Cette conclusion de cycle confirme les qualités de transparence et d'énergie qui font merveille dans ce répertoire, faisant mentir au passage Corneille et sa fable sur la valeur et le nombre des années. C'est au contraire une vision « de tête » – étonnamment mature quand on mesure l'expérience que d’ordinaire il faut pour parvenir à un tel niveau. Il convient de pénétrer dans ce coffret par le deuxième disque contenant les Quatuors en fa majeur Op.59 n°1 [n°7] et en mi mineur Op.59 n°2 [n°8]. Ces deux Razoumovski forment l'axe logique qui donne de cette interprétation la meilleure vision des angles et perspectives. La battue haletante des mouvements rapides y alterne avec une profondeur de champ inégalée dans les passages plus méditatifs.
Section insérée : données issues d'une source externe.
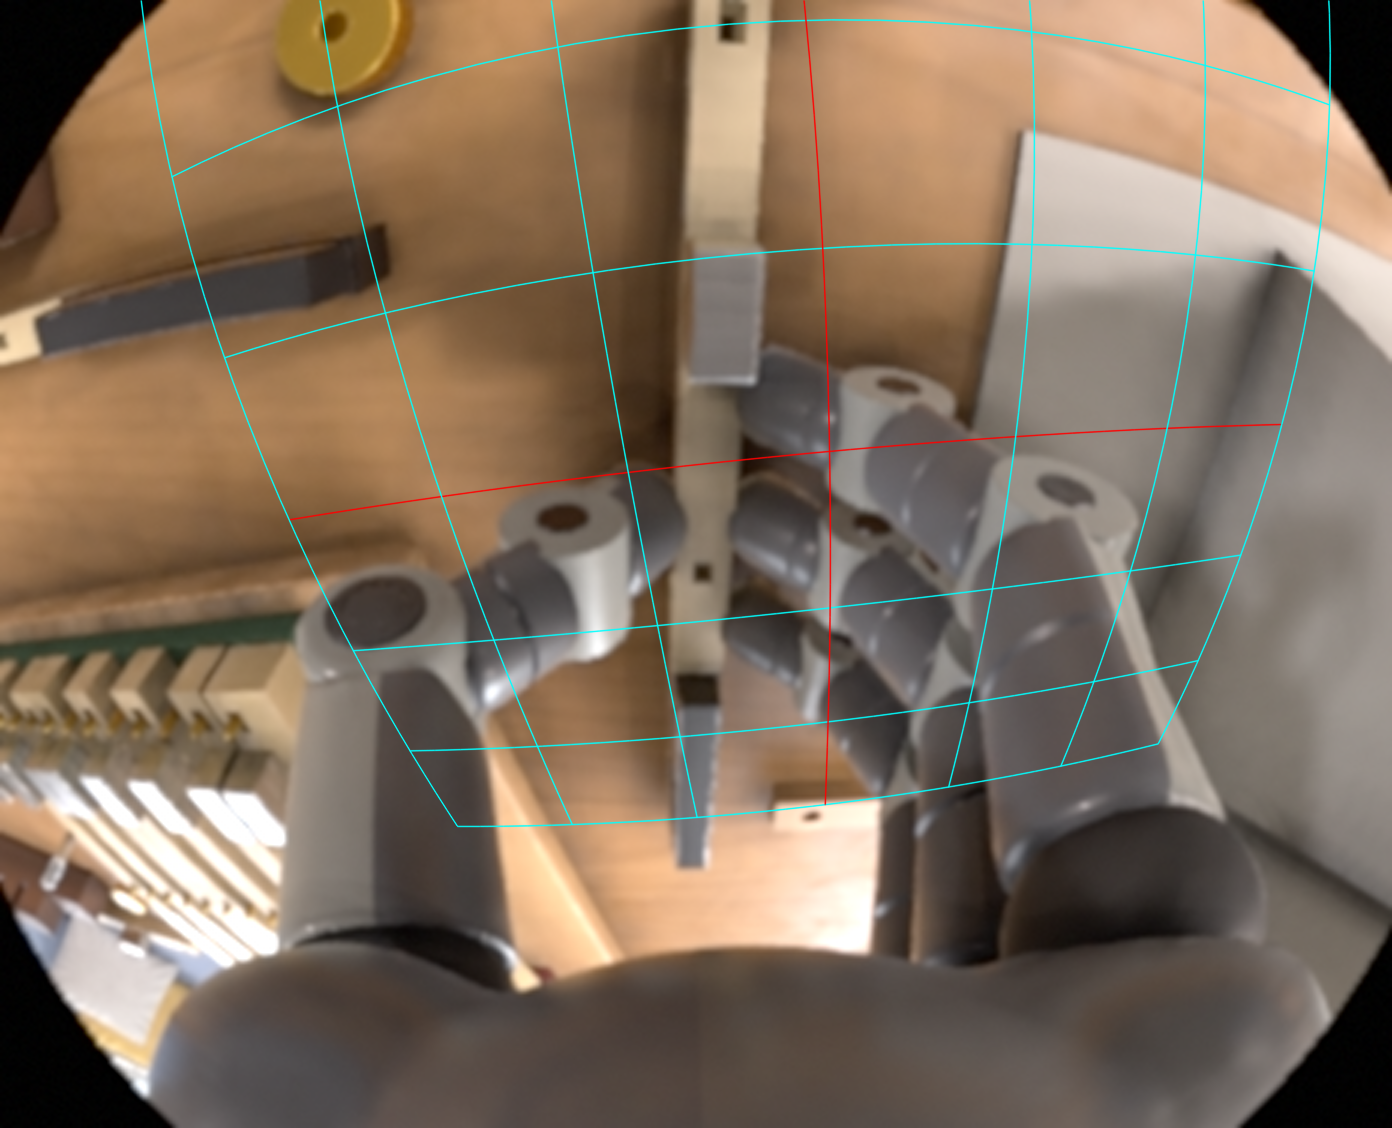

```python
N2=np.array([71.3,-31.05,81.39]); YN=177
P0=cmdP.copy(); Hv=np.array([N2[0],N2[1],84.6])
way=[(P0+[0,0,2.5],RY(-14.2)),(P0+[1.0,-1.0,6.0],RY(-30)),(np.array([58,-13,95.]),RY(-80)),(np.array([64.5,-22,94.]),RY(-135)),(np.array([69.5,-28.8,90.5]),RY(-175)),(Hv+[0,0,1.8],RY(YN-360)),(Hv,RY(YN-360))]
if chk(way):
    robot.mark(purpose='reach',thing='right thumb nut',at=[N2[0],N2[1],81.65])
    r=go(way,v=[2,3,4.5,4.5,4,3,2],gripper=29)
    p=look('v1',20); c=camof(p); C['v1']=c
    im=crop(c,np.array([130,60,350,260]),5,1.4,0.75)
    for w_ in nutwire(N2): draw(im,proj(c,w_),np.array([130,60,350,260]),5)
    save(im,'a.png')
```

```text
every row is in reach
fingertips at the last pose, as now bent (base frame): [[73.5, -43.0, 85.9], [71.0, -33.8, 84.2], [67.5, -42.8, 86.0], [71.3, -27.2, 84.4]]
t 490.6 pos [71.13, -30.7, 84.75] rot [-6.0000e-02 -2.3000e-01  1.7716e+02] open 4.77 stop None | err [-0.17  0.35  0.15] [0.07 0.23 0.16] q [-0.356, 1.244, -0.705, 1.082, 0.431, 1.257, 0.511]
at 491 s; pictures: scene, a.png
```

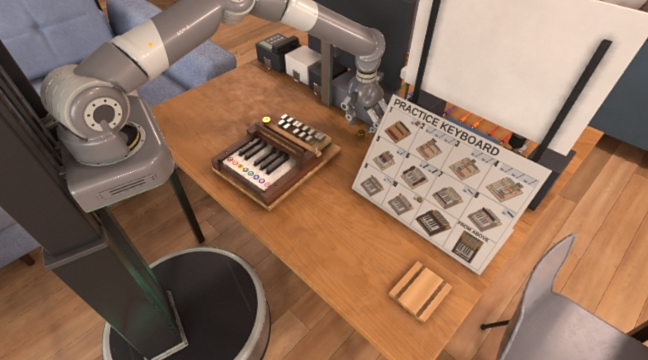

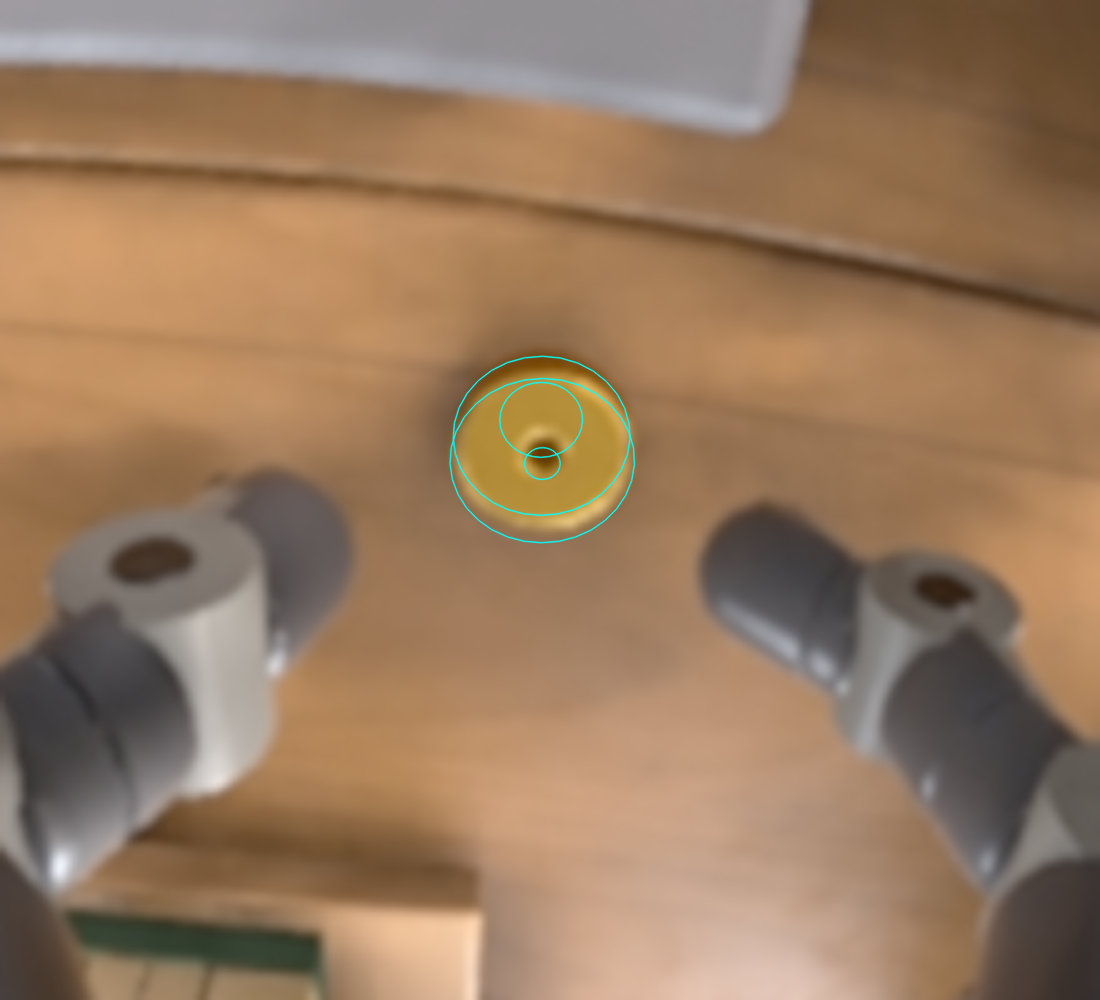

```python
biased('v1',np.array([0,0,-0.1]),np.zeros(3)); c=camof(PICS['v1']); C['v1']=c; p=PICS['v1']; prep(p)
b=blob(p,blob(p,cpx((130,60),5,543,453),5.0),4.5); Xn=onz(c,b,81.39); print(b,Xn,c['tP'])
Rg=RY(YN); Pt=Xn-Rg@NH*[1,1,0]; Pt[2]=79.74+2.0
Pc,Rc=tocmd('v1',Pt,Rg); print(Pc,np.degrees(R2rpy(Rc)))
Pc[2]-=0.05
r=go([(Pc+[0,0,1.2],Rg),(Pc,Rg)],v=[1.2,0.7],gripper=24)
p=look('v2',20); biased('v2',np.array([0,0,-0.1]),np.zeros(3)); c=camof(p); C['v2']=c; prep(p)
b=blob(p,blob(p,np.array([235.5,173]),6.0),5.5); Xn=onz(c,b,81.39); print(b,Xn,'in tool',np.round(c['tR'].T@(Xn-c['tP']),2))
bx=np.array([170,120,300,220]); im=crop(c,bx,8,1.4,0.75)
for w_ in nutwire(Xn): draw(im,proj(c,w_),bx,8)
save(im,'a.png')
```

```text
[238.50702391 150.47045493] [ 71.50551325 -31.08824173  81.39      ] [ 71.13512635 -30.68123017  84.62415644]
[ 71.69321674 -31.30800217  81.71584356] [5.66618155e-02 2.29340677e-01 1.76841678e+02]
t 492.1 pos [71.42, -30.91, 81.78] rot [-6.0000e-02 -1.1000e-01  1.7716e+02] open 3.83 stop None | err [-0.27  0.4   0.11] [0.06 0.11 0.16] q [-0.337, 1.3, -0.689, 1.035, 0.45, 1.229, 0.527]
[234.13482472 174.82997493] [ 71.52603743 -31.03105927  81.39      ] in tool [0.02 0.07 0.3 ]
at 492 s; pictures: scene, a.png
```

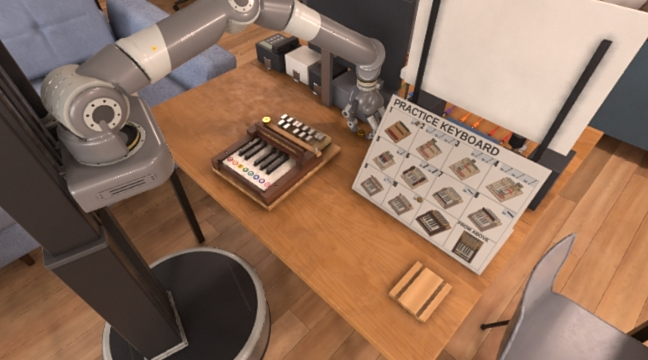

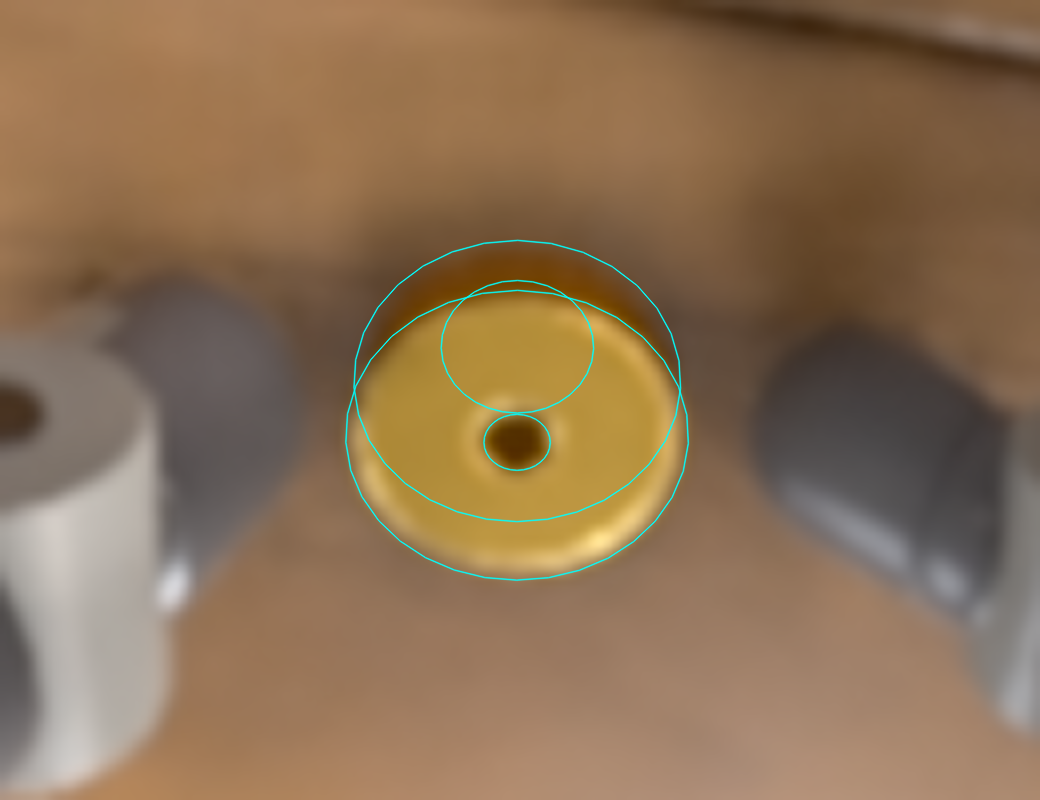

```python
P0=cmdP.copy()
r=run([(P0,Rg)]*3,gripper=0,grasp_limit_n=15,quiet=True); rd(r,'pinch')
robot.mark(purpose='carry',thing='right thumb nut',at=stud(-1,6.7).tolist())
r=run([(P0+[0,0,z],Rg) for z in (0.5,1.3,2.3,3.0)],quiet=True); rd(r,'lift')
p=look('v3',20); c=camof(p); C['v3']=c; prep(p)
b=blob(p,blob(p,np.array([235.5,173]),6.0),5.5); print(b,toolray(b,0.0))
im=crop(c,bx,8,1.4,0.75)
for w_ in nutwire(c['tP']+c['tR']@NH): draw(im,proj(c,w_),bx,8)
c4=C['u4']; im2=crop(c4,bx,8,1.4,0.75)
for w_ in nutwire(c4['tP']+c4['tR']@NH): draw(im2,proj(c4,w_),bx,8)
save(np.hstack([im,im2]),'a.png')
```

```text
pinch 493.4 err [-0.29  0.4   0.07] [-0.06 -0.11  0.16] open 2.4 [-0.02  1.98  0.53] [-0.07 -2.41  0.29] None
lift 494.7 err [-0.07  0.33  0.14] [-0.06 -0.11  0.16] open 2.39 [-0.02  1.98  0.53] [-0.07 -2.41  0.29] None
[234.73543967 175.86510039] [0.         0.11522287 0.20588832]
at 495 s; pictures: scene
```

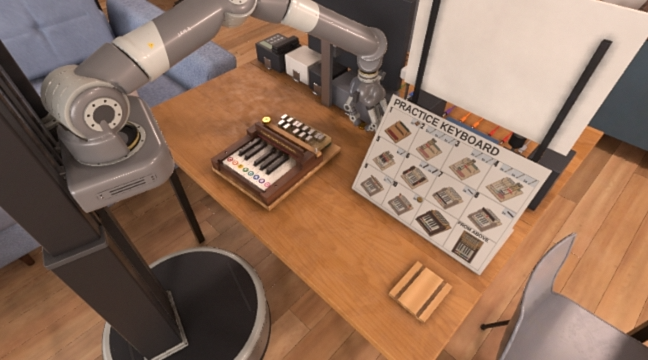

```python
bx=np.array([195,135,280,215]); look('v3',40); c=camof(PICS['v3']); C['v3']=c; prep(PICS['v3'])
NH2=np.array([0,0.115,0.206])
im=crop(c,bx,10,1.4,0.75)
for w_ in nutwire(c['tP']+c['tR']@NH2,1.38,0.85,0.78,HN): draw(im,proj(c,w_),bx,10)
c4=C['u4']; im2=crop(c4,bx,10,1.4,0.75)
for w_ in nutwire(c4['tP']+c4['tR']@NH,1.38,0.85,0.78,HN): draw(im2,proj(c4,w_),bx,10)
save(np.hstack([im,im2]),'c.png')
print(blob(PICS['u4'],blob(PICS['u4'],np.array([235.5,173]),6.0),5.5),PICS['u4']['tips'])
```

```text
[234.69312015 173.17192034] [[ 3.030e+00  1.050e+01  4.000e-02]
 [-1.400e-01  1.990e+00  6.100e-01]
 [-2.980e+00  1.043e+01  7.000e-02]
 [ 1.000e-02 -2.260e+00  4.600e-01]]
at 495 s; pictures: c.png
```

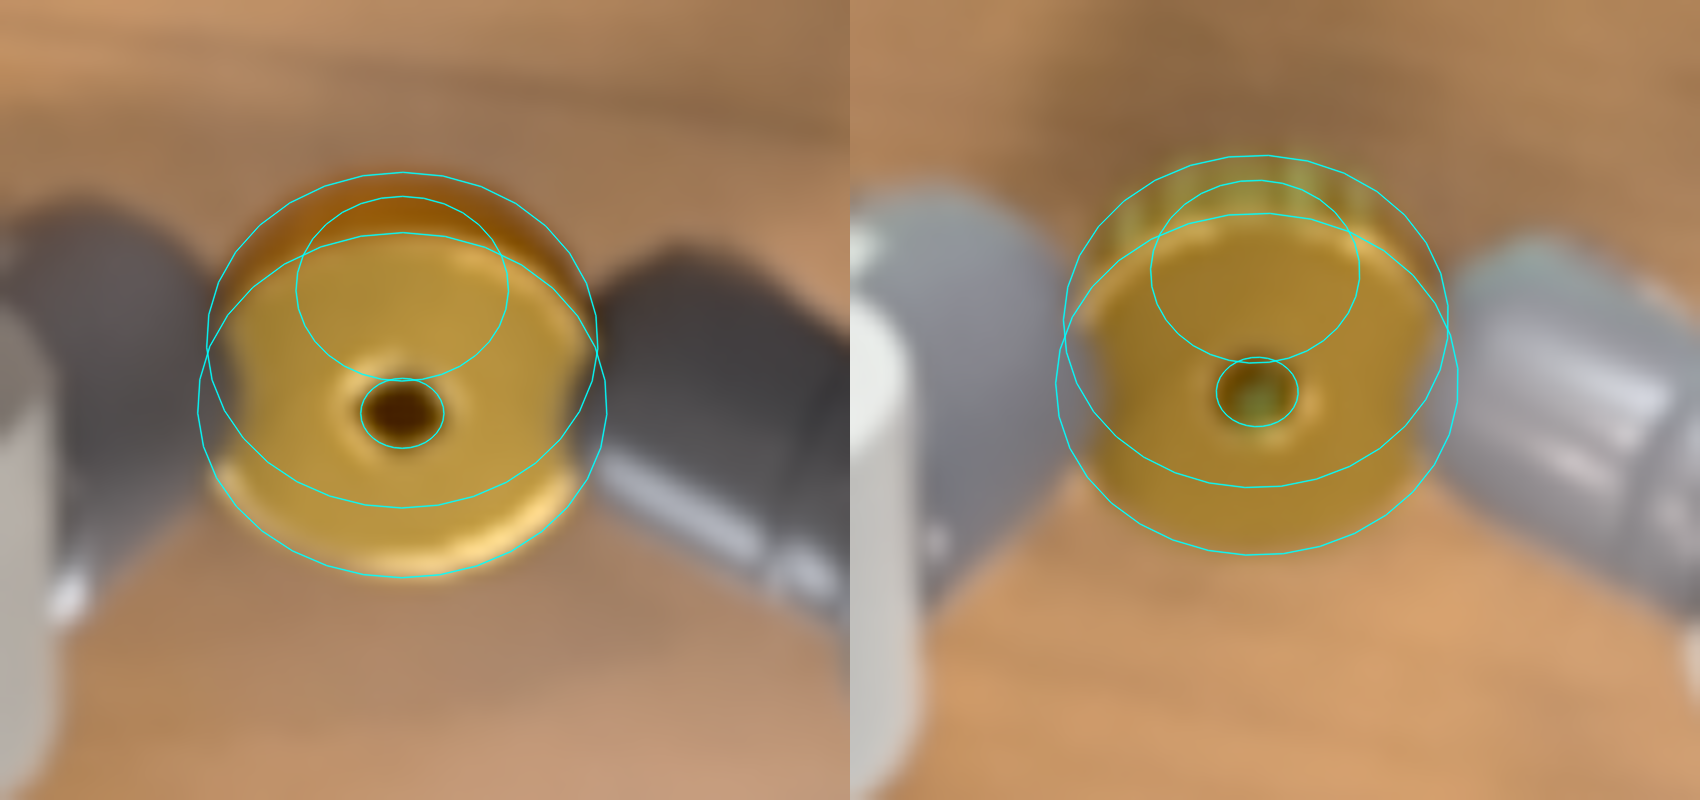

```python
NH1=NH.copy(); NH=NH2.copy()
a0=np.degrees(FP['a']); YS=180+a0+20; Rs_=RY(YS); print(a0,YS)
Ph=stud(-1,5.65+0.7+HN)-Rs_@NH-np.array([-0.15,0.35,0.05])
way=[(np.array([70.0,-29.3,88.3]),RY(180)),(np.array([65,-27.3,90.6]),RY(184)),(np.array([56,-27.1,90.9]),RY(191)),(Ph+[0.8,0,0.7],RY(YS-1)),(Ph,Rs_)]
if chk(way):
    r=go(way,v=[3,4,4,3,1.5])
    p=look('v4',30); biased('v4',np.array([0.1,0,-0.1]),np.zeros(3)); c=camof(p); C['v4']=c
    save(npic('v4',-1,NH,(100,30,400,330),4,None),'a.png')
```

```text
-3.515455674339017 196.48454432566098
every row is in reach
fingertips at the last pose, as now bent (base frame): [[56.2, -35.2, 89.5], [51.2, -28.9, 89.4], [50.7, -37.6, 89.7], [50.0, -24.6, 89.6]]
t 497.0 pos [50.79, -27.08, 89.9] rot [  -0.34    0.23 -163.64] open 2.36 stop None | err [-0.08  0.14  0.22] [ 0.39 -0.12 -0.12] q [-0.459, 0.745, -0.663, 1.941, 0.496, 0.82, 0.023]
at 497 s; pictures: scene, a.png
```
C'est, par exemple, le secret de ces vertiges de l'horizontalité dans le Poco adagio de Quatuor en mi bémol majeur Op.74 n°10, une façon très personnelle d'associer le legato à une tenue dense des valeurs longues, sans que jamais l'écoute ne se lasse. La palette dynamique est fort variée, sans recours à des éléments rubato qui la ferait sortir d'un cadre bien défini.
La justesse des intonations n'est jamais pointée comme élément suffisant et narcissique. La technique se plie constamment à l'expression, ce qui réussit tout particulièrement à la réussite des opus 132 et 135 (Quatuors n°15 et n°16), abordés à un degré de concentration qui n'a rien à envier à toutes les versions « historiques ». La Grande Fugue est jouée séparément de l'opus 130, ce qui permet de l'apprécier dans sa sauvagerie intrinsèque, avec une forme de rage expressive rarement entendue ailleurs. La libération de l'énergie se fait au prix d'une tension extrême dans la façon d'aborder le contrepoint, comme s'il s'agissait de briser des chaînes et de fuir au loin.
L'enregistrement est le résultat d'une série de concerts donnés au Studio Britten à Aldeburgh, fin 2012. La prise de son doit beaucoup au talent de John Fraser qui avait présidé chez EMI à leurs premiers enregistrements. Le résultat est une image sonore à la résonnance très naturelle, sans les traces habituelles d’un montage intempestif. Cette intégrale désormais complète se situe au sommet des propositions beethovéniennes de ces dix dernières années.